她不由得又想起司马锐那夜的话——“别怕,有朕在,这次,朕能护着你了。”

这句话,在当时听来,带着醉意的温柔和承诺。可放在如今这诡谲的局势下,却更像是一句沉重的谶语。他的“护着”,必然伴随着代价,伴随着将她更深地绑在他的战车上。而她,真的准备好完全接受这种“保护”了吗?

慕容雪轻轻叹了口气。她没得选。从她决定入宫为兄长申冤的那一刻起,她就已踏上了这条无法回头的路。如今,知道了这背后的缘由,她更需利用好这一点“不同”,在自保的前提下,达成自己的目的。
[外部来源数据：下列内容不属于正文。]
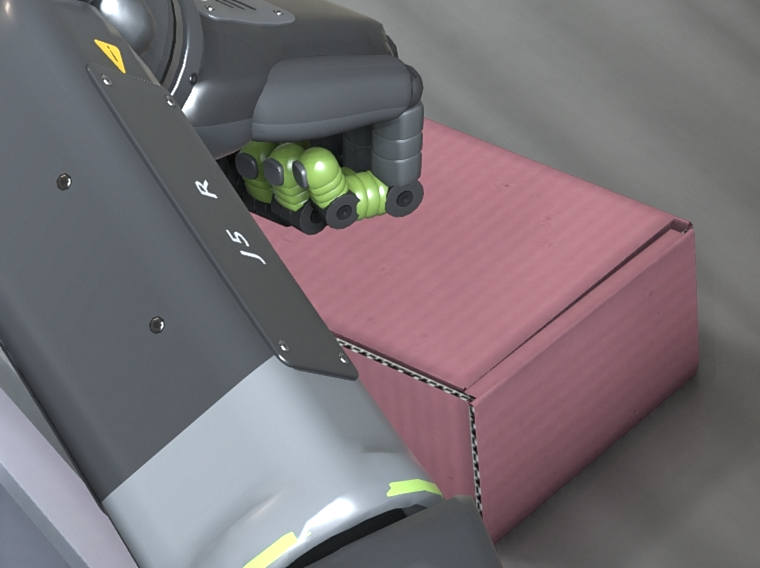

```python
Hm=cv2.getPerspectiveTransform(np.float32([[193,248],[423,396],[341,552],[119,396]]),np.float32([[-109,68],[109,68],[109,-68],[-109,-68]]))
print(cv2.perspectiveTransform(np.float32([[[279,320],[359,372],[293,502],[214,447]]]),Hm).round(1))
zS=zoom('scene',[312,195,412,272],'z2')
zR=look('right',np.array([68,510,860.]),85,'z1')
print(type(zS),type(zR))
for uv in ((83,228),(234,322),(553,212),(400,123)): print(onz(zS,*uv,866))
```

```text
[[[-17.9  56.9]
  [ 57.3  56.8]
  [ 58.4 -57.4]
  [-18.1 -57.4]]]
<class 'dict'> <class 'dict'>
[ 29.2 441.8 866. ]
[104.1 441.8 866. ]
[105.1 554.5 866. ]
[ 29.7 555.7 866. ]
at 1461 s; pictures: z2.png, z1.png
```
又过了几日,一场春雪再次降临,将皇宫装点得银装素裹。这日傍晚,慕容雪正对着棋盘独自推演一副残局,忽听外面传来内侍尖细的通传声:“陛下驾到——”

慕容雪执棋的手微微一顿,随即平静地将棋子放入棋盒,整理了一下衣襟,起身迎驾。

司马锐披着一件玄色大氅,带着一身寒气走了进来。他神色如常,看不出喜怒,只是眉宇间带着一丝不易察觉的疲惫。

“臣妾恭迎陛下。”慕容雪敛衽行礼。

“平身。”司马锐解下大氅,随手递给旁边的内侍,目光在殿内扫过,最后落在棋盘上,“爱妃好雅兴。”

“闲来无事,打发时间罢了。”慕容雪语气恭敬。

司马锐走到棋盘边,看了看棋局,是副颇为精妙的残局,黑白双子纠缠,杀机四伏。他看了片刻,忽然抬手,落下一子。这一子看似寻常,却瞬间打破了原有的平衡,将暗藏的杀机引向了另一个方向。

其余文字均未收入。